Okay so what- what is this theorem then? So it's it's um it's this incredible amazing result that describes what all the finite simple groups look like. So this is a really very unique theorem in all of mathematics, I mean it was a huge international collaborative effort to prove this theorem over many many decades. Its proof runs to between 10,000 and 100,000 pages and it was done by three or four hundred mathematicians, I don't think anybody's read through the whole proof.
- It's sort of an incredible incredible achievement really, certainly one of the highlights of 20th century mathematics.

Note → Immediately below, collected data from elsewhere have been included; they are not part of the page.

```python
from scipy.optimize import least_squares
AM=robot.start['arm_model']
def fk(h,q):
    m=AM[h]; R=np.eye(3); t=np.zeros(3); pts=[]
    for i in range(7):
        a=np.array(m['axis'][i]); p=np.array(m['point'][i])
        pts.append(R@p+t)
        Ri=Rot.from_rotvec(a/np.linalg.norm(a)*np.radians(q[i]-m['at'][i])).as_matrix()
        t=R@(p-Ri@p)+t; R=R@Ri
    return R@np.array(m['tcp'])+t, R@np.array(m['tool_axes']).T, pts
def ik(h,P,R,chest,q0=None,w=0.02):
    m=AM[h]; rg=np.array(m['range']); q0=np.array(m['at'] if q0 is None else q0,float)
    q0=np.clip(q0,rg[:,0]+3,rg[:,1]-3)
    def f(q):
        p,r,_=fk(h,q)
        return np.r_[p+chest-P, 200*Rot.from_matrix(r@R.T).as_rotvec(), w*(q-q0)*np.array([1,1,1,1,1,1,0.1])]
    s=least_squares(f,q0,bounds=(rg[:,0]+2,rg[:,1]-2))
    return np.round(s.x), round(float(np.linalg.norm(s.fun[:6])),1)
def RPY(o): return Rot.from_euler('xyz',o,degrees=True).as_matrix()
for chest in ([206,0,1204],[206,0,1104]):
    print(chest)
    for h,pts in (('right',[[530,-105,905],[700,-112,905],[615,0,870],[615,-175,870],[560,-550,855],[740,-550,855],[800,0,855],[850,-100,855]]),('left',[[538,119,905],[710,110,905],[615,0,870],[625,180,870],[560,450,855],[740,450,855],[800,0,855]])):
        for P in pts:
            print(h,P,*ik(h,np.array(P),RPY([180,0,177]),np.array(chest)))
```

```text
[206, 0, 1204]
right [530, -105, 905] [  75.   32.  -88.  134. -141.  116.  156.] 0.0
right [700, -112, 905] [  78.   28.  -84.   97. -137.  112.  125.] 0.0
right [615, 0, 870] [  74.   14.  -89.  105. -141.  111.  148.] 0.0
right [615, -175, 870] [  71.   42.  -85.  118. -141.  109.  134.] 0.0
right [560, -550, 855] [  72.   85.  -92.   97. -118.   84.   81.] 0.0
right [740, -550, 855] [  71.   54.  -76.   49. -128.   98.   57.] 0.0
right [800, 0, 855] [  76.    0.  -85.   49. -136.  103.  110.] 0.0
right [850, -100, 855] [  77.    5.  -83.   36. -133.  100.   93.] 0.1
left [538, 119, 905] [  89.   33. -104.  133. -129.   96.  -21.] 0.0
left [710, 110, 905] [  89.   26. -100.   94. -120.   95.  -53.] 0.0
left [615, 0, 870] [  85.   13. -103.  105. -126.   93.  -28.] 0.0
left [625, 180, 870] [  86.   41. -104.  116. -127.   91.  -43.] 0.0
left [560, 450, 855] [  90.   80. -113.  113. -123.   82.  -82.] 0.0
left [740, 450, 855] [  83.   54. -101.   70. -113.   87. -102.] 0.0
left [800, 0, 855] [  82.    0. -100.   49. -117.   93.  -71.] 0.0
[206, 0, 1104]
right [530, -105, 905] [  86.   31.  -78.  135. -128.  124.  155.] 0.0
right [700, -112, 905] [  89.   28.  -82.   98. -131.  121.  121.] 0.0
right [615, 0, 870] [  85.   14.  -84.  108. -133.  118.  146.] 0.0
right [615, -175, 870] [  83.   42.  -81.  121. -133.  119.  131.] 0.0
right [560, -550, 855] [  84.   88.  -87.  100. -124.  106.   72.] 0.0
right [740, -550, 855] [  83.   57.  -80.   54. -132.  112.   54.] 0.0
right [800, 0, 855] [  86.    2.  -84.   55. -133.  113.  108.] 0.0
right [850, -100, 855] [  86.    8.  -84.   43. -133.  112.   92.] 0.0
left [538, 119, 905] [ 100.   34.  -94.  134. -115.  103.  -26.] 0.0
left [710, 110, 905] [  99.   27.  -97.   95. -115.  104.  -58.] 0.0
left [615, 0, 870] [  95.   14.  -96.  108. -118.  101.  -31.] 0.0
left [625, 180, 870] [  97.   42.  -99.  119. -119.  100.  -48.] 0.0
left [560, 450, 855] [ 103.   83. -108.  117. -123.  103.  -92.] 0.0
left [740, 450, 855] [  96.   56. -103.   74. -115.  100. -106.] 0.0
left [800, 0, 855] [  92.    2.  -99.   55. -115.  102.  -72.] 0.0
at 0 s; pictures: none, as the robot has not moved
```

- There were some mistakes in it; in anything as long as that they are bound to be some mistakes so it's not terribly worrying that
there are some mistakes in it.
- What we're looking to do is we're just trying to sort of identify various families of simple groups. So for example one family will be all of the groups which have size 'a prime number'. Okay, and we don't know what all the primes look like of course there's infinitely many of them but but we can give a descriptive definition of this particular family. And it turns out there's various other infinite families of simple groups which are a little more difficult to define so I won't do that here, but there's various other infinite families that arise, they don't all have to have size 'a prime number'.
Okay so it's a little bit more complicated than sort of the factorisation of integers. What what's what's really interesting about this theorem is that we have these various infinite families that come up but there were some exceptions. Okay, so it turns out it's sort of a remarkable fact that there are 20- exactly 26 finite simple groups which do not belong to any of these infinite families.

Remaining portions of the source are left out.